Image Credits: Courtesy of the author
As a native Californian, it seems that with each passing election year Republican work opportunities here only decline in number. The only choice for young Republican Californians who seek government work is actually an ultimatum: work for a Democrat in your home state or leave California to find a Republican.
My home Congressional district, California’s 20th, is especially left-wing. Encompassing all of the Monterey Bay down the Central Coast, this electorate is the quintessential stereotype of California leftism. This has led to a monopoly on our House seat favoring Democrats.
In the 2016 election year, California’s 20th district elected a fresh face from a familiar political dynasty: Jimmy Panetta. If that family name seems familiar, that is most likely thanks to his father Leon Panetta.
Leon first served as an appointee under Nixon back in the 1960s. Panetta switched parties from Republican to Democrat in the early 1970s, sensing the political tide in California turning. From 1976 onward, he is re-elected to California’s 20th district Representative eight times. Finally, after working as President Clinton’s Chief of Staff, Leon is later appointed the Director of the CIA and then Secretary of Defense under the Obama administration.

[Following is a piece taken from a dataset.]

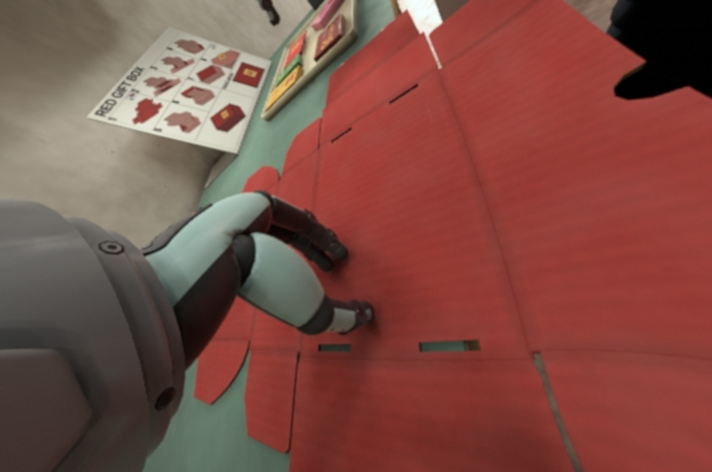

If those seems like big shoes to fill, they are. Leon Panetta is a Democrat living legend and has earned the respect of many Republicans. As CIA Director, he coordinated the operation that ended the terror regime and life of Osama bin Laden. Like his father Leon, Jimmy has served our country in the realm of defense. He was the Deputy District Attorney for Monterey County, bringing down many of the violent gangs that once terrorized Salinas and outlying neighborhoods. Jimmy volunteered for active duty in 2007 and his meritorious service in combat earned him a Bronze Star. After leaving active duty, he was responsible for many veterans initiatives, including establishing a veterans cemetery at the former Fort Ord.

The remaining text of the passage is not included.